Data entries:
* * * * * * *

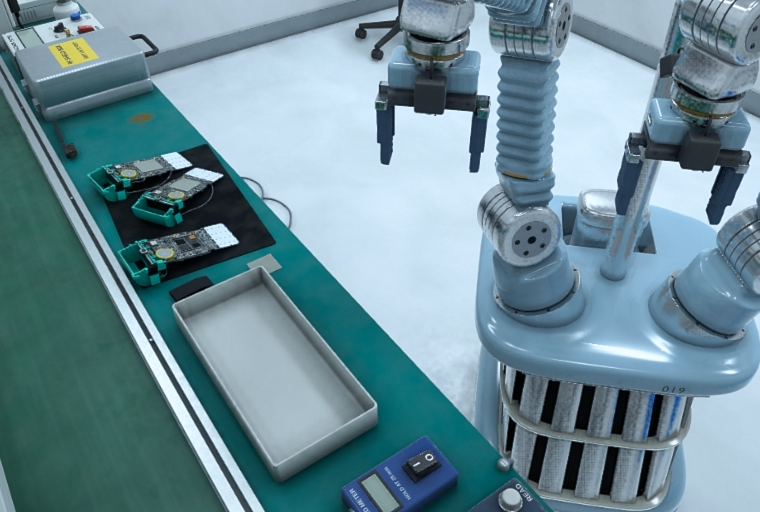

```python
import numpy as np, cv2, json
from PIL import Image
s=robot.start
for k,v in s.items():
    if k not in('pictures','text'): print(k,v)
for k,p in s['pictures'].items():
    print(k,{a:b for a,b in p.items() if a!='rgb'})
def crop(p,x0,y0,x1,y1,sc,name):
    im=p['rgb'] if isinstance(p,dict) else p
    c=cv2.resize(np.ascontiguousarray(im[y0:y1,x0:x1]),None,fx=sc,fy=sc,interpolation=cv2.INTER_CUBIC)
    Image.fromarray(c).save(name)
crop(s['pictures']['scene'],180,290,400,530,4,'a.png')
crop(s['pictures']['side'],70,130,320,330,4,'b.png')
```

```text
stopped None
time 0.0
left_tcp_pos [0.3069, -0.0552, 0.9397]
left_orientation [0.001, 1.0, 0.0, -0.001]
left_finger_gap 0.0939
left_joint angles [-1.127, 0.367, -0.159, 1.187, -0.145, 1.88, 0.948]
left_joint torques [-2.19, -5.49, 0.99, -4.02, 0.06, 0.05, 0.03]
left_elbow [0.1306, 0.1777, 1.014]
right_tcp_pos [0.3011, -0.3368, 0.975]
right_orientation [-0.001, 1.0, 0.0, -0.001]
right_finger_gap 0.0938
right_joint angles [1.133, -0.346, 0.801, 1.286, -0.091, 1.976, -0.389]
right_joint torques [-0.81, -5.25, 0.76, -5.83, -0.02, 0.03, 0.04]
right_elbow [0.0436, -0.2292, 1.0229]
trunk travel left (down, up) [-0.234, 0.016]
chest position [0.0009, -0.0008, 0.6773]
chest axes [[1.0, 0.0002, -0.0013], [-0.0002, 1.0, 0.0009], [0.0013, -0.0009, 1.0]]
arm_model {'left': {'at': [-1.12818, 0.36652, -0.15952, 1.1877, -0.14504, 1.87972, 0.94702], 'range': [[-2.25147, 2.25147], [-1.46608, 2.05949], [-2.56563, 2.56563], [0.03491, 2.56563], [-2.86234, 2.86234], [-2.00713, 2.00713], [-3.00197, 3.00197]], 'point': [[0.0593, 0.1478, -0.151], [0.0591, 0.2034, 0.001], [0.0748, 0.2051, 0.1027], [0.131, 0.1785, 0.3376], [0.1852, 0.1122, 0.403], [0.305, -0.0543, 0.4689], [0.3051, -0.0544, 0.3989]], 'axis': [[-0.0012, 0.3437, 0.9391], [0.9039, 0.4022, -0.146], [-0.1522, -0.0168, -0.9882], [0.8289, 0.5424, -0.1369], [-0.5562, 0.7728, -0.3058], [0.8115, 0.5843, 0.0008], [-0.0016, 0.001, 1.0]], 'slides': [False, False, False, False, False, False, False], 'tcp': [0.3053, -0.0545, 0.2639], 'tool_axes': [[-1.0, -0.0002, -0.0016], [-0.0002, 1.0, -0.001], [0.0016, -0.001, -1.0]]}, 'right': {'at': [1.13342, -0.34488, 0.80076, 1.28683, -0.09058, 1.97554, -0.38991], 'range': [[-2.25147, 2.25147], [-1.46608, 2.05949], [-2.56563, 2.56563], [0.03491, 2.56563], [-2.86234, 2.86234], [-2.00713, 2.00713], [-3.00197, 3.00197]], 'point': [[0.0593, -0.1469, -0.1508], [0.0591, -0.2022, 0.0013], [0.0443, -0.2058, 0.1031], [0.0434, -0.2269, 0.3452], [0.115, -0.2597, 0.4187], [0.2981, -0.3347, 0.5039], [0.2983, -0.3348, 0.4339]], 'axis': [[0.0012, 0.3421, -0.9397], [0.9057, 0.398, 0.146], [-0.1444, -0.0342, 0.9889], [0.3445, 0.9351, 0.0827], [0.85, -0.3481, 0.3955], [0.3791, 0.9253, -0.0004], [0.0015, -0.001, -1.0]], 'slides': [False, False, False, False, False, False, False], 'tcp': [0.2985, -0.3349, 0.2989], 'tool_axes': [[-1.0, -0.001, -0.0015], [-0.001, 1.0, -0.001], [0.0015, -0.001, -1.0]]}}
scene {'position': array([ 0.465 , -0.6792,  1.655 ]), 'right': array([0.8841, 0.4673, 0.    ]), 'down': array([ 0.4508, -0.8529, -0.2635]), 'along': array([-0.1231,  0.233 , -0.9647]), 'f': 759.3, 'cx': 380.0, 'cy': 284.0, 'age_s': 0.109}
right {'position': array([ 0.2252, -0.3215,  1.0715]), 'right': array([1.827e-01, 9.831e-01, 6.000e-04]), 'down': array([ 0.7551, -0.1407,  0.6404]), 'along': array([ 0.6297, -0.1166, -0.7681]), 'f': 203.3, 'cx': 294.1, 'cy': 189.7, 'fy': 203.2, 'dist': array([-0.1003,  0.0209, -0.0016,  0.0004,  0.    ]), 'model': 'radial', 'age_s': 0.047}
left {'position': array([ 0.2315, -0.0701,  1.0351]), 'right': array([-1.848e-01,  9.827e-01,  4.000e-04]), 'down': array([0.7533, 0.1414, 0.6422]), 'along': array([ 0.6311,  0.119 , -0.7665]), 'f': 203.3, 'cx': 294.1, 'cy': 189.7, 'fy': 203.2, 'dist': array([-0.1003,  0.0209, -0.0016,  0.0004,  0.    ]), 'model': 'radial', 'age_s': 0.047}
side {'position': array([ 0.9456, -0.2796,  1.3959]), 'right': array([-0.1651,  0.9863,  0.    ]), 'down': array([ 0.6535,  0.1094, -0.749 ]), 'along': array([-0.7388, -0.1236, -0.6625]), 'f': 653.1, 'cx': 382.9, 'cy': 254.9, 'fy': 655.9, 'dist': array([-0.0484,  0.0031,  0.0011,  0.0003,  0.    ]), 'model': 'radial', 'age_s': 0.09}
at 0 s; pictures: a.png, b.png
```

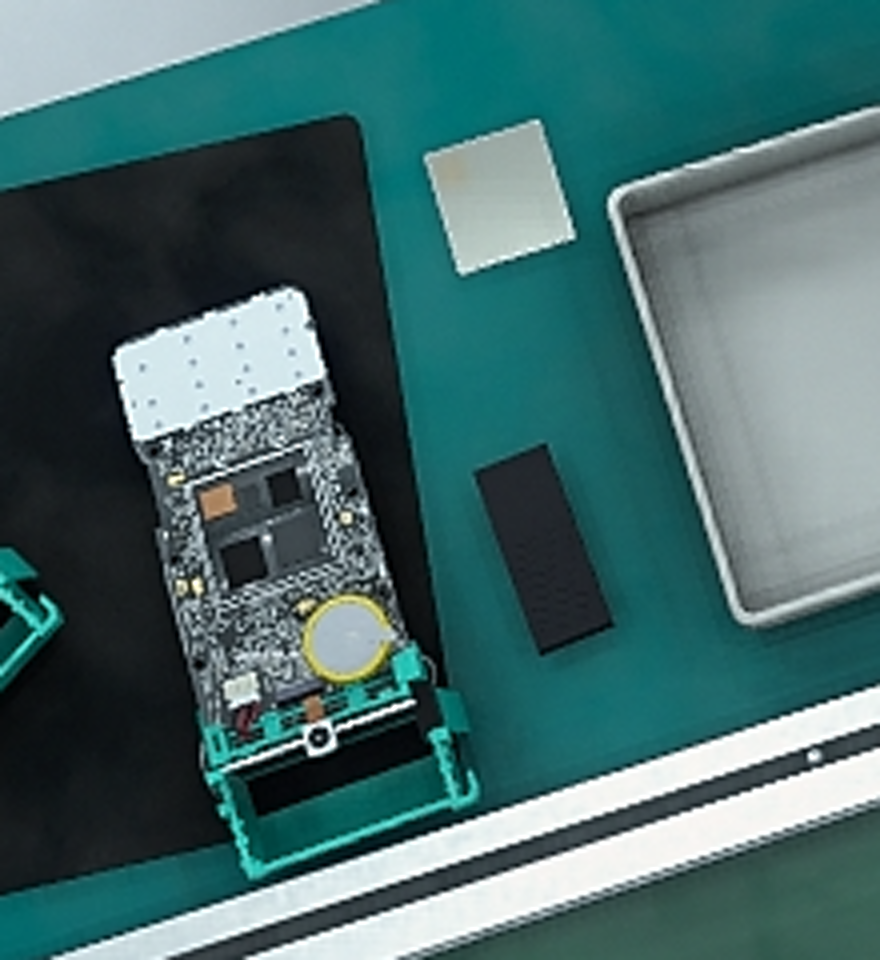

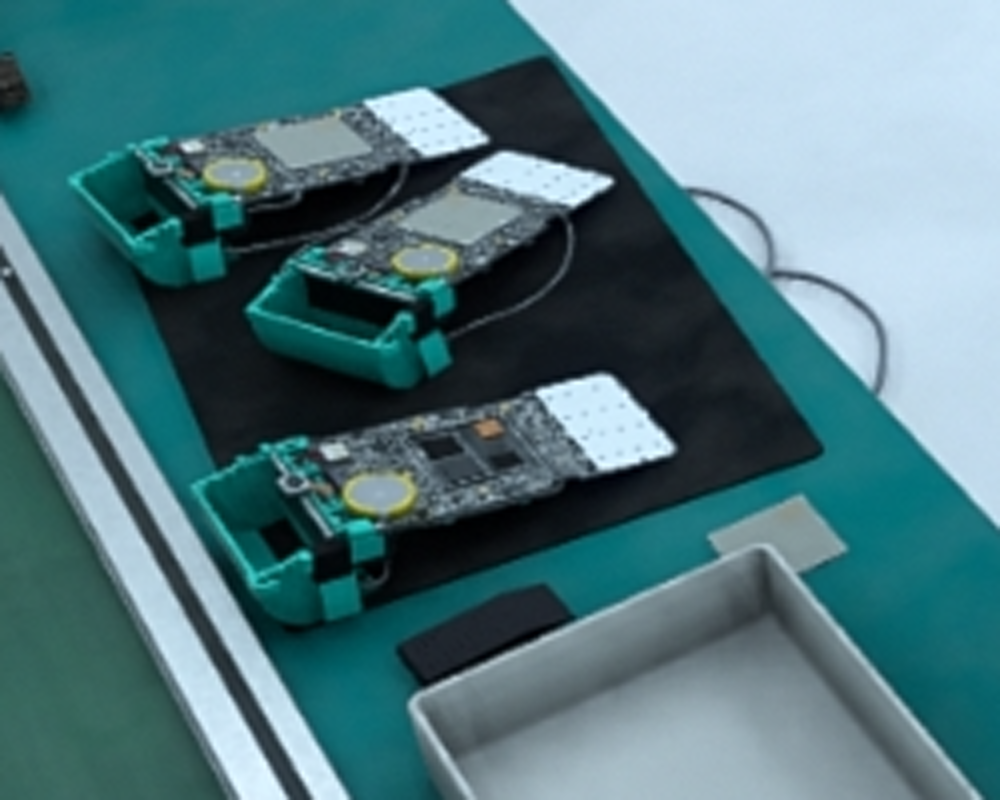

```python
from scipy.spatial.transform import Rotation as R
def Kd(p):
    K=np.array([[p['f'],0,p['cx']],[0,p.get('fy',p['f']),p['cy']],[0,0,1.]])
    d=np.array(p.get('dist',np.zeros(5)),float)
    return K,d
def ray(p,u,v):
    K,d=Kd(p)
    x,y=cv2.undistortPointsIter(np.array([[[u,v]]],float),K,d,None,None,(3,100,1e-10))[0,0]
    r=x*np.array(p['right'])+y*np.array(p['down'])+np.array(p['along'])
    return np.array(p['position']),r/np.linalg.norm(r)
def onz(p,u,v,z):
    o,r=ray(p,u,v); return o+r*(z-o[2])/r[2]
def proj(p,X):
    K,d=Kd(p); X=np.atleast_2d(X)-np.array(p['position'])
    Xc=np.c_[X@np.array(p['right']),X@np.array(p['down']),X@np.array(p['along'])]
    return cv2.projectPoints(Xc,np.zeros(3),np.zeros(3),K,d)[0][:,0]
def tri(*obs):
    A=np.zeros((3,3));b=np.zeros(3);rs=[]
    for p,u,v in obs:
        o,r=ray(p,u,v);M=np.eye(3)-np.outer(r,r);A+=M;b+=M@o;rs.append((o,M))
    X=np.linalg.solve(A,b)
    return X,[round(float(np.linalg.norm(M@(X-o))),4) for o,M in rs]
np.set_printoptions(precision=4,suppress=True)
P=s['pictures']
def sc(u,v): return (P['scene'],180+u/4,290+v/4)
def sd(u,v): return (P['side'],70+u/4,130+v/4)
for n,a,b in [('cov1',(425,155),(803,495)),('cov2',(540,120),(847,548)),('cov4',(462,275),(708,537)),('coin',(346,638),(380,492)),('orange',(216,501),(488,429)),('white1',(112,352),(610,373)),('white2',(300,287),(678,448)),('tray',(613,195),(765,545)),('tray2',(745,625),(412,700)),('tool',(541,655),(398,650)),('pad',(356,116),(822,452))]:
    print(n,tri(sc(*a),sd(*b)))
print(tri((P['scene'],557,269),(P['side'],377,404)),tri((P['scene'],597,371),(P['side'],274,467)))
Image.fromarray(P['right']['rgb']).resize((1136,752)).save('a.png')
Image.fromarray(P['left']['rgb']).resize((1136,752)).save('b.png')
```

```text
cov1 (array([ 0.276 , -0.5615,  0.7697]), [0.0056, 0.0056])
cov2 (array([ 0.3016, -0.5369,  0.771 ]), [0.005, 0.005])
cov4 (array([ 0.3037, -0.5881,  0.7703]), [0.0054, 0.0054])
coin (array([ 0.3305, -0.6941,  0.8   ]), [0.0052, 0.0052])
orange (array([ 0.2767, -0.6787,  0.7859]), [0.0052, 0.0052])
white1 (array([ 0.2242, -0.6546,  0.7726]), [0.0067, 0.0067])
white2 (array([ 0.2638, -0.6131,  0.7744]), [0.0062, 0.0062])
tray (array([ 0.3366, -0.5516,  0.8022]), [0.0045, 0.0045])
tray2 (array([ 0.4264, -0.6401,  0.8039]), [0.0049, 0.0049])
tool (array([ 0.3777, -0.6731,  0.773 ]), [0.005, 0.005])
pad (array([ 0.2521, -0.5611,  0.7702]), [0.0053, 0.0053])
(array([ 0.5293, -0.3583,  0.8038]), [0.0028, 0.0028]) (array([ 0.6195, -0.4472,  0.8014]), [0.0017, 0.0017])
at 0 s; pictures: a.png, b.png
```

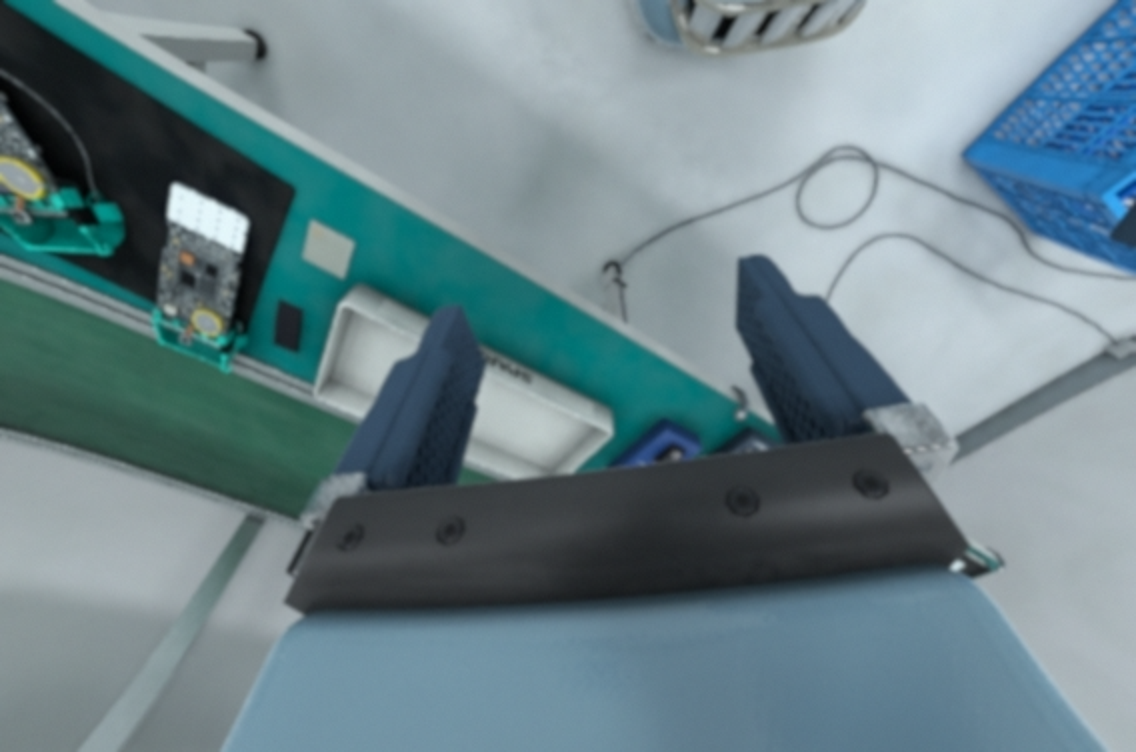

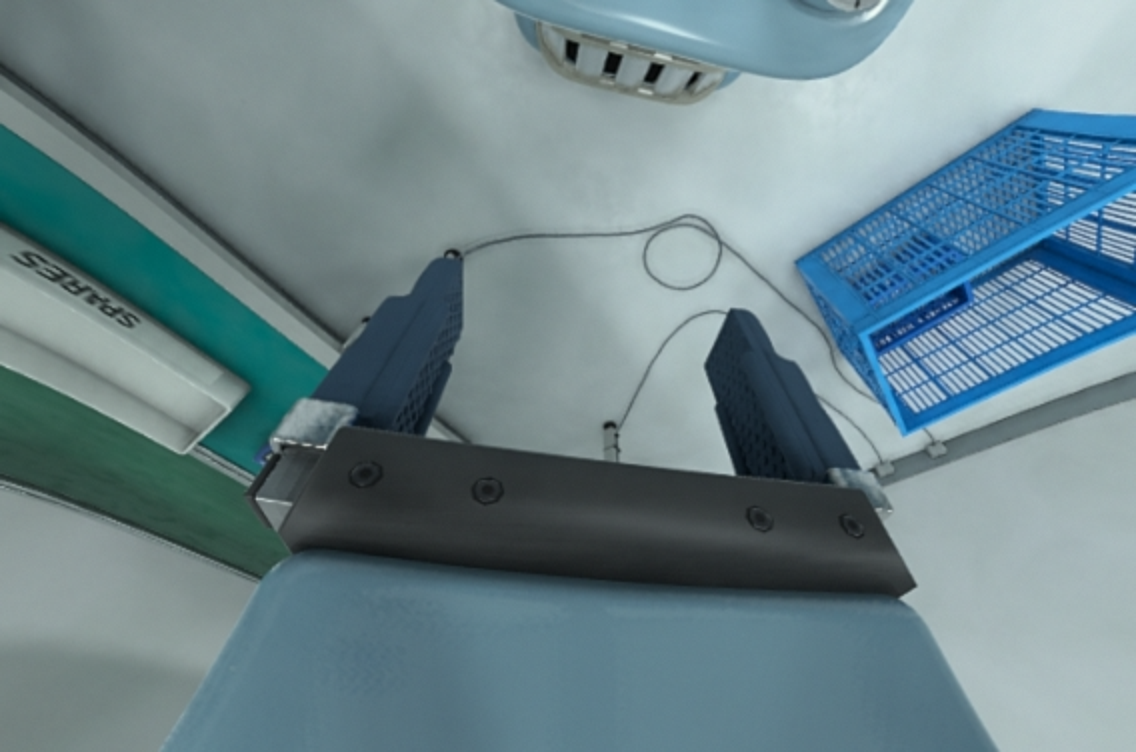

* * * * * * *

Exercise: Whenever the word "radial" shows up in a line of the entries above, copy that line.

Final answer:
right {'position': array([ 0.2252, -0.3215,  1.0715]), 'right': array([1.827e-01, 9.831e-01, 6.000e-04]), 'down': array([ 0.7551, -0.1407,  0.6404]), 'along': array([ 0.6297, -0.1166, -0.7681]), 'f': 203.3, 'cx': 294.1, 'cy': 189.7, 'fy': 203.2, 'dist': array([-0.1003,  0.0209, -0.0016,  0.0004,  0.    ]), 'model': 'radial', 'age_s': 0.047}
left {'position': array([ 0.2315, -0.0701,  1.0351]), 'right': array([-1.848e-01,  9.827e-01,  4.000e-04]), 'down': array([0.7533, 0.1414, 0.6422]), 'along': array([ 0.6311,  0.119 , -0.7665]), 'f': 203.3, 'cx': 294.1, 'cy': 189.7, 'fy': 203.2, 'dist': array([-0.1003,  0.0209, -0.0016,  0.0004,  0.    ]), 'model': 'radial', 'age_s': 0.047}
side {'position': array([ 0.9456, -0.2796,  1.3959]), 'right': array([-0.1651,  0.9863,  0.    ]), 'down': array([ 0.6535,  0.1094, -0.749 ]), 'along': array([-0.7388, -0.1236, -0.6625]), 'f': 653.1, 'cx': 382.9, 'cy': 254.9, 'fy': 655.9, 'dist': array([-0.0484,  0.0031,  0.0011,  0.0003,  0.    ]), 'model': 'radial', 'age_s': 0.09}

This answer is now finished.